Вскоре мальчишки из комнаты Димы начали отжимать у него вещи. Могли «взять примерить» часы, чтобы через секунду сообщить, что не собираются их возвращать. И у него и у меня украли много всего – комнаты не закрывались. Брата к тому же активно не любили и дразнили, а он страдал. Ему было плохо. Однажды ночью он проснулся от тошноты, побежал в туалет, но не добежал и наблевал в коридоре – всему отряду устроили выволочку, и все сразу подумали на брата. Я была готова его защищать, но он сам мне признался, что это он. Потом кто-то нагадил под их окном, и еще три дня по отряду ходили сплетни, будто и это сделал мой брат – естественно, ночью, из окна. И еще масса подробностей, даже сложные версии мотивов. Эту историю мы забрали домой – она научила нас смеяться над всеми непонятными сообществами простых людей, да и над собой тоже. «Насрал из окна» – это лучшее, самое абсурдное и бессмысленное обвинение, с которым совершенно невозможно спорить, да и незачем – но все-таки подруга из Люберец доказывала мне, что мой брат это сделал, она даже специально привела меня к куче под их окном. «Вот! Он это сделал! Вожатый из седьмого отряда шел мимо ночью и ясно видел, что это он!»
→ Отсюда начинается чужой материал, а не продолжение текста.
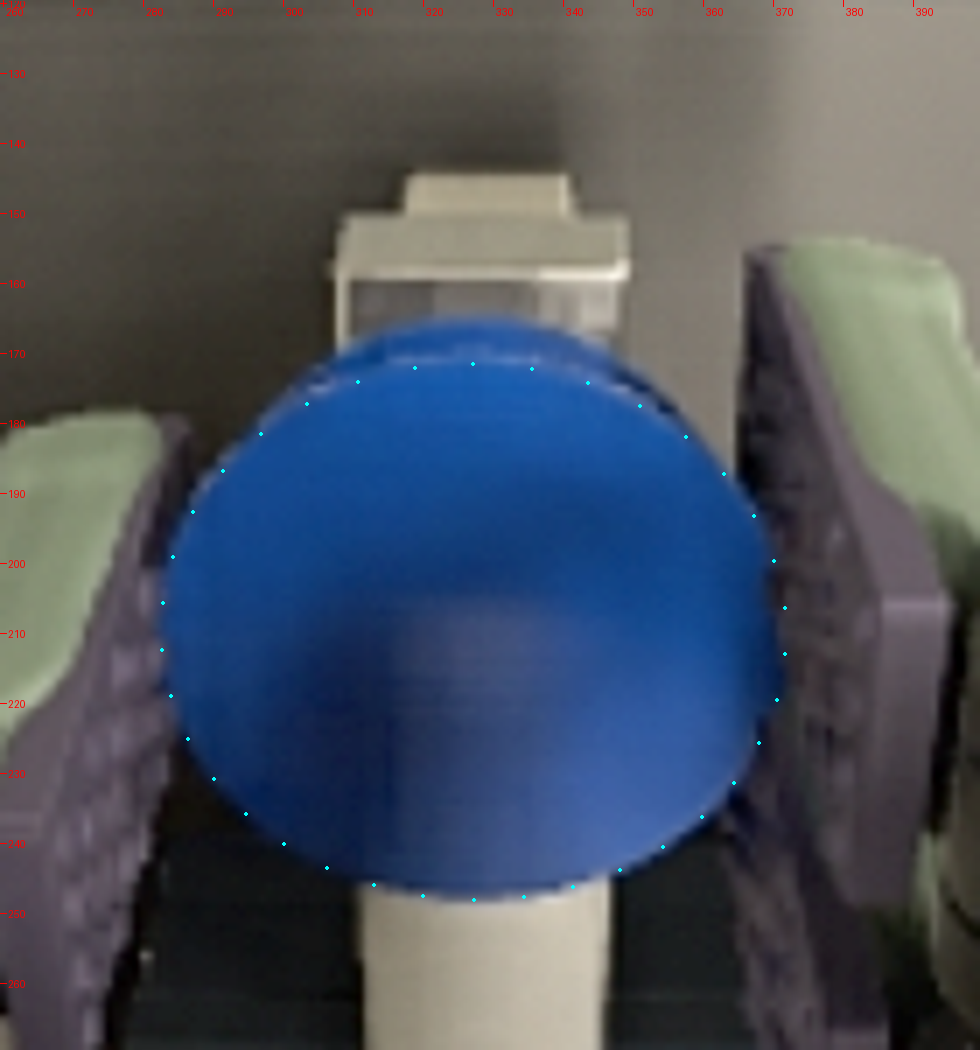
Правда, смешно мне стало только в Москве.
Первая смена длилась три недели, и на выходных родители могли нас проведать. В первые пять дней ничего особенно страшного еще не происходило, игры в изнасилование были пока просто догонялками без зажимания по углам, Дима еще зарабатывал социальный капитал, а мой брат был просто младшим и недотепой. Мне, по крайней мере, казалось, что так ему и надо. Поэтому в первый визит родителей мы старались сгладить неприятные моменты и всячески демонстрировали, что абсолютно всем довольны.
Вторая неделя была адом. Лагерная еда и дежурства в столовой перестали быть приключением и превратились в сплошное испытание. Конфликты в отряде обострились после визита родителей: они привезли нам каких-то вещей и вкусной еды, но угостить весь отряд нам, конечно, не удалось, что закрепило за нами с братом славу «москвичей». Мама Димы в тот раз не приехала.
С родителями мы созванивались редко, телефон был в комнате вожатых. Не помню, что конкретно меня дожало, но в какой-то момент я поняла, что нам с братом надо срочно сваливать. Ходили слухи, что двое ребят из другого отряда сбежали после спартакиады, чтобы через лес добраться домой в Воскресенск, но их поймали и исключили из лагеря. Сбежать в Москву через лес со всеми вещами не казалось мне реальной идеей, но в безвыходном состоянии все средства хороши. Я пошла к вожатым и сказала, что мне нужен мой телефон, потому что мне срочно нужно поговорить с родителями.
Вожатые сказали, что не знают, где мой телефон, но я могу позвонить из кабинета директора лагеря. Я пошла туда, но меня не пустили, а узнав, что мне нужно поговорить с родителями и что вообще-то у меня был свой мобильный, но вожатые его потеряли, женщина из администрации пошла в наш корпус разбираться.
Телефон сразу нашелся. На балансе было денег ровно на полторы эсэмэски. Я написала маме: «Заберите нас отсюда, пожалуйста! Нам здесь очень плохо!»
Мама ответила не сразу, и я не могла послать ей еще одно сообщение или перезвонить, потому что денег на счету не оставалось. Она приехала на следующий день, думая, что мы просто канючим вдали от дома. И тогда мы все рассказали – и про тошноту от местной еды, и про то, что меня пытались изнасиловать шестеро, и про то, что дозвониться до нас она не могла потому, что вожатые снова забрали телефон и не возвращали, а сами позвонить мы не могли потому, что они проговорили все деньги.
Мама поговорила с вожатыми и дипломатично объяснила им, что мы сейчас просто уезжаем. Собирая вещи, она подсчитывала убытки – у нас очень много всего украли, и ее возмущало спокойствие вожатых, которые, правда, сразу отдали ей наш мобильный, но излучали невинность и спокойствие. Для нее происходящее было шоком и ударом – она вдруг поняла, в какой ад мы попали по воле их с отцом благого намерения отправить нас в языковой лагерь.
Обратно мы ехали на электричке. Я пыталась шутить и воспринимать все произошедшее как безумное приключение. Брат был угрюм. Мама говорила «нет, нет, это кошмар, как я только допустила». Дома нам радовался любимый пес и обнимал обеспокоенный отец, который тоже с трудом мог поверить – сам он избежал пионерских лагерей и всегда завидовал маминым развеселым поездкам в «Артек». А тут такое. Ну как так.